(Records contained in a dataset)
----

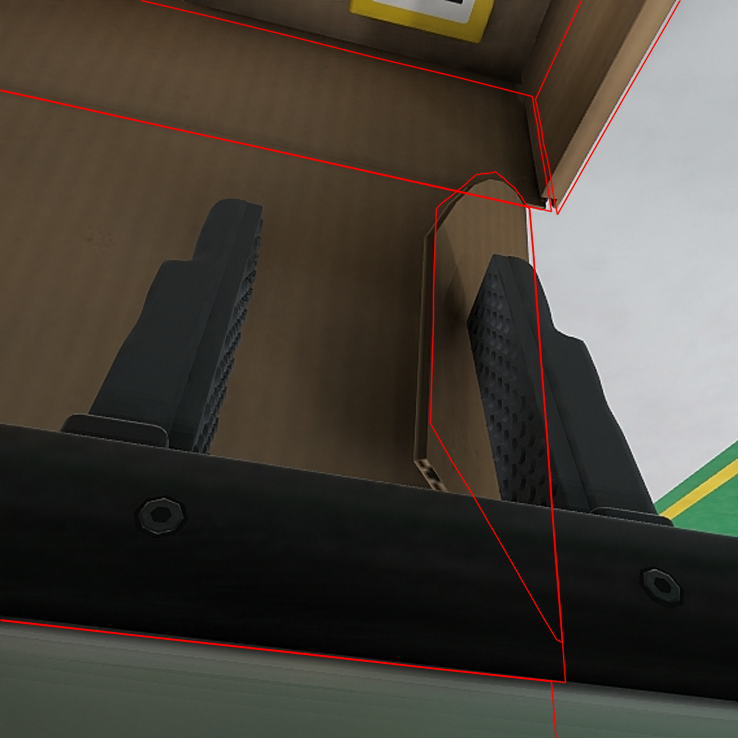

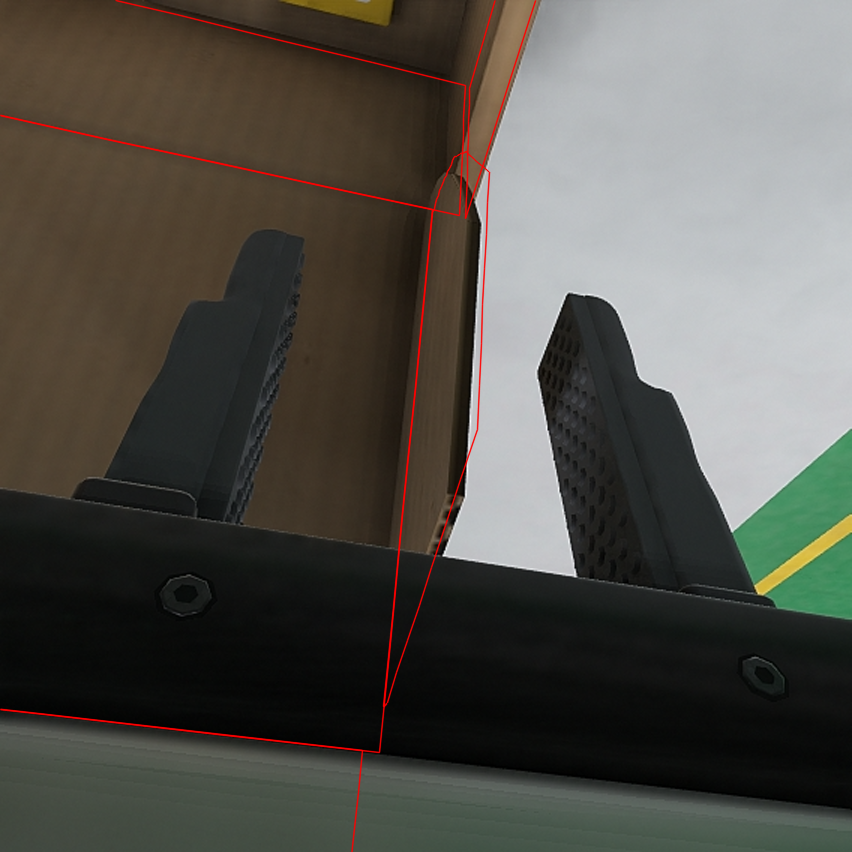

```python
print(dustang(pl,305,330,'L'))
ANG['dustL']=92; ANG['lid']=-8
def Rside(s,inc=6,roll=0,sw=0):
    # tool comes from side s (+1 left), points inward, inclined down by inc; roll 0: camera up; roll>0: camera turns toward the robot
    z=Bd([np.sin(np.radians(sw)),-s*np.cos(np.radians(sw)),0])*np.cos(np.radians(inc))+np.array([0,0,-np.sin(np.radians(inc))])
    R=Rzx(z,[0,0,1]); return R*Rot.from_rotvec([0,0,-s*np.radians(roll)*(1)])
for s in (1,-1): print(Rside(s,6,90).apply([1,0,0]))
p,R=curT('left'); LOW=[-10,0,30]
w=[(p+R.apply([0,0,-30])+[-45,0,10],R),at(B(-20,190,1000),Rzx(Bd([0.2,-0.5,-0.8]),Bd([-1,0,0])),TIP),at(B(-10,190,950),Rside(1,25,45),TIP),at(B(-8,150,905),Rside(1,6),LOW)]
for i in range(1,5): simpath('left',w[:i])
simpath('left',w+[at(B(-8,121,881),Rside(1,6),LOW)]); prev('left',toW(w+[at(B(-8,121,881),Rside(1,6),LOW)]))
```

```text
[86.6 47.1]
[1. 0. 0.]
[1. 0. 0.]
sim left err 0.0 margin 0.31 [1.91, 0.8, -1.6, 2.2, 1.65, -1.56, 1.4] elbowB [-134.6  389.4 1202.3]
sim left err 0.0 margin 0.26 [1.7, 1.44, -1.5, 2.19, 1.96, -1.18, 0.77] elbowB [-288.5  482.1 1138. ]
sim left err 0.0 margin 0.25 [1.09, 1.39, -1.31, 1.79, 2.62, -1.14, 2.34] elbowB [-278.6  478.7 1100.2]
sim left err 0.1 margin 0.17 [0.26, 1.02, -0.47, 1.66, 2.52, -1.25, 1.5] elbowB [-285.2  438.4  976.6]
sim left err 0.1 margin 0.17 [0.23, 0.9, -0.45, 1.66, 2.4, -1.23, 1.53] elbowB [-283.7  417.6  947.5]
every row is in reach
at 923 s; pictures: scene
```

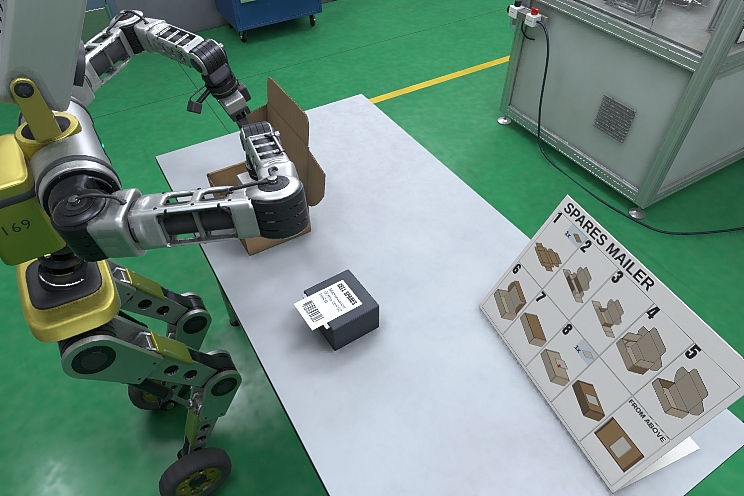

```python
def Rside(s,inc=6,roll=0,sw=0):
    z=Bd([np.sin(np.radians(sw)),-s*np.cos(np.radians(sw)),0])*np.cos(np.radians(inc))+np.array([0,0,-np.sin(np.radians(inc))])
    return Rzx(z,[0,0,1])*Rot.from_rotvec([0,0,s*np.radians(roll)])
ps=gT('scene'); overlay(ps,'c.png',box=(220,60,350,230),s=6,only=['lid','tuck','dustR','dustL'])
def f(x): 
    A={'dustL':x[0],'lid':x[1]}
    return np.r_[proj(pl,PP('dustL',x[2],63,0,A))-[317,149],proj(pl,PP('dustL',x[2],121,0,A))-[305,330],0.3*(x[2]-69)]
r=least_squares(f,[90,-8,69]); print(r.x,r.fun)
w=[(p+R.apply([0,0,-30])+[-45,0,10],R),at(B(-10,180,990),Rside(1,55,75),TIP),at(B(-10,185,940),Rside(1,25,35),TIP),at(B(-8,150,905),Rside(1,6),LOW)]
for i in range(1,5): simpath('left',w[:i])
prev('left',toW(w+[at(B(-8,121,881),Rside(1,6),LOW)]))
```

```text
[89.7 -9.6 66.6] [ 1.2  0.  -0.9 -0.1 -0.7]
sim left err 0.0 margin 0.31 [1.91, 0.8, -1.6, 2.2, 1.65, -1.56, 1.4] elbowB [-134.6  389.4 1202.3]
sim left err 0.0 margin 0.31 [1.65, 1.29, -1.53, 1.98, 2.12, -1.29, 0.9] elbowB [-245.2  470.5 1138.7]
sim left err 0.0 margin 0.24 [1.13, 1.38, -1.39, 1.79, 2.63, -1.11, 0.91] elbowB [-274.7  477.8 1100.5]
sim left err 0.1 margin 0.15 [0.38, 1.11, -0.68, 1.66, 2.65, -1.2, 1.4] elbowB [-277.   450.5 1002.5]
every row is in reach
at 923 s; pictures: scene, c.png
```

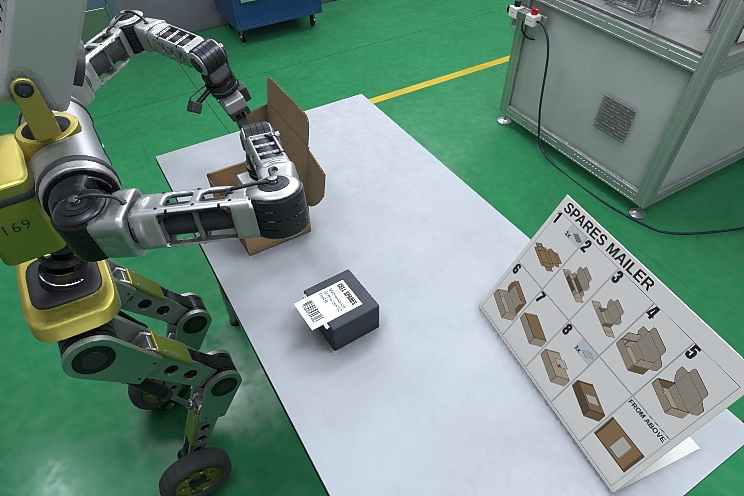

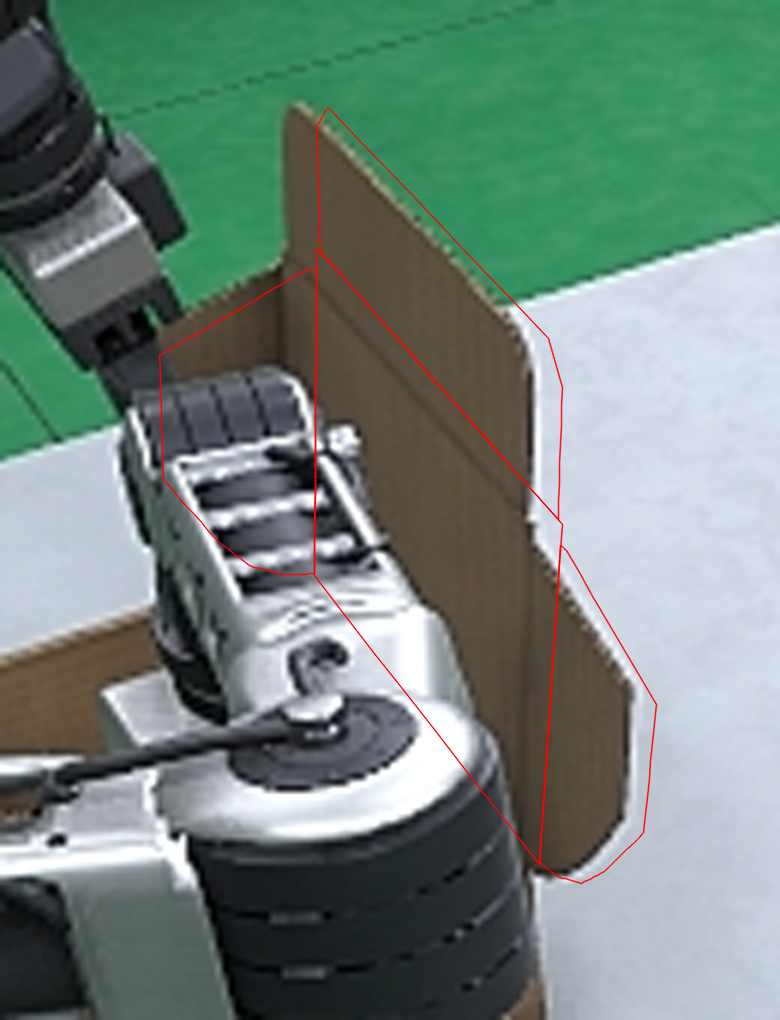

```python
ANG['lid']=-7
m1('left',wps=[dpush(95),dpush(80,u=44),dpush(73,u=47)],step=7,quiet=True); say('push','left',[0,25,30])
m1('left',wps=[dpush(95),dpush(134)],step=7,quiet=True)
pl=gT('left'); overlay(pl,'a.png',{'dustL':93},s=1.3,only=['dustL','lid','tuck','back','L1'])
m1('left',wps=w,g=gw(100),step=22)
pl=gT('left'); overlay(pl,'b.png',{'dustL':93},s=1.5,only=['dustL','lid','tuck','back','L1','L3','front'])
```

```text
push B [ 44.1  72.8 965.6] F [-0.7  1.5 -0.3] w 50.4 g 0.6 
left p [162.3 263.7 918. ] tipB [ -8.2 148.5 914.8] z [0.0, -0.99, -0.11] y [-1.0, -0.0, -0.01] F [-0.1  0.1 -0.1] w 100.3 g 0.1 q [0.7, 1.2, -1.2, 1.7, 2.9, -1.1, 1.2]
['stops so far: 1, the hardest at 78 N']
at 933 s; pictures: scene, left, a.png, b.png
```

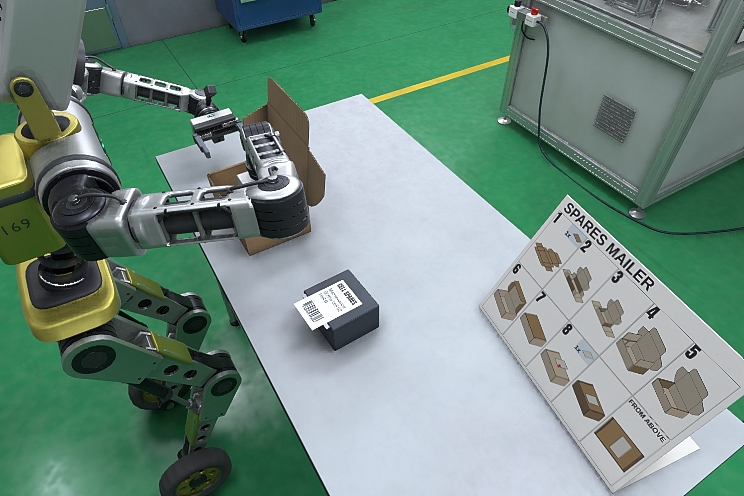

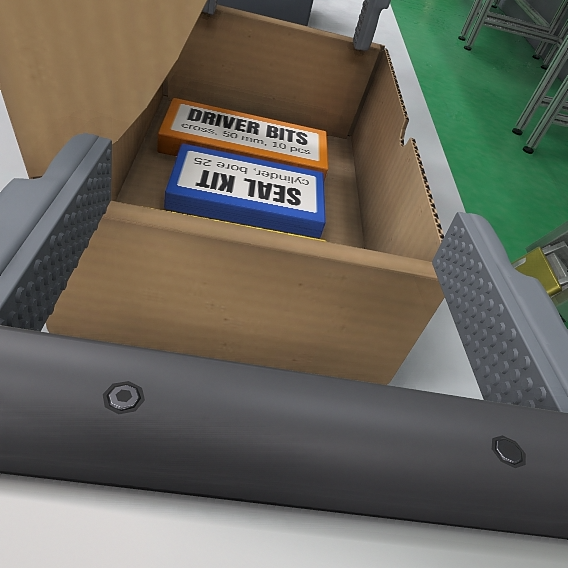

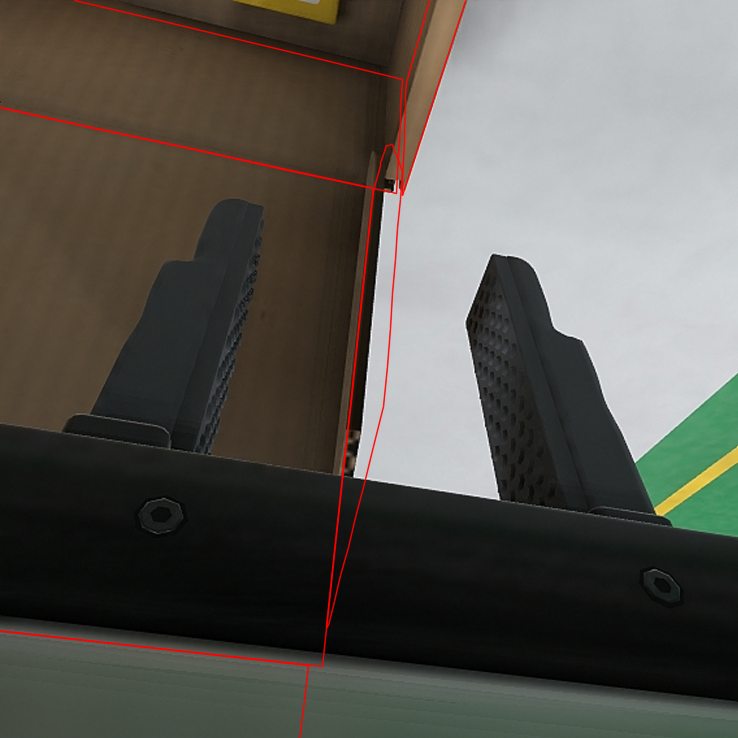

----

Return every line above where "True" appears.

m1('left',wps=[dpush(95),dpush(80,u=44),dpush(73,u=47)],step=7,quiet=True); say('push','left',[0,25,30])
m1('left',wps=[dpush(95),dpush(134)],step=7,quiet=True)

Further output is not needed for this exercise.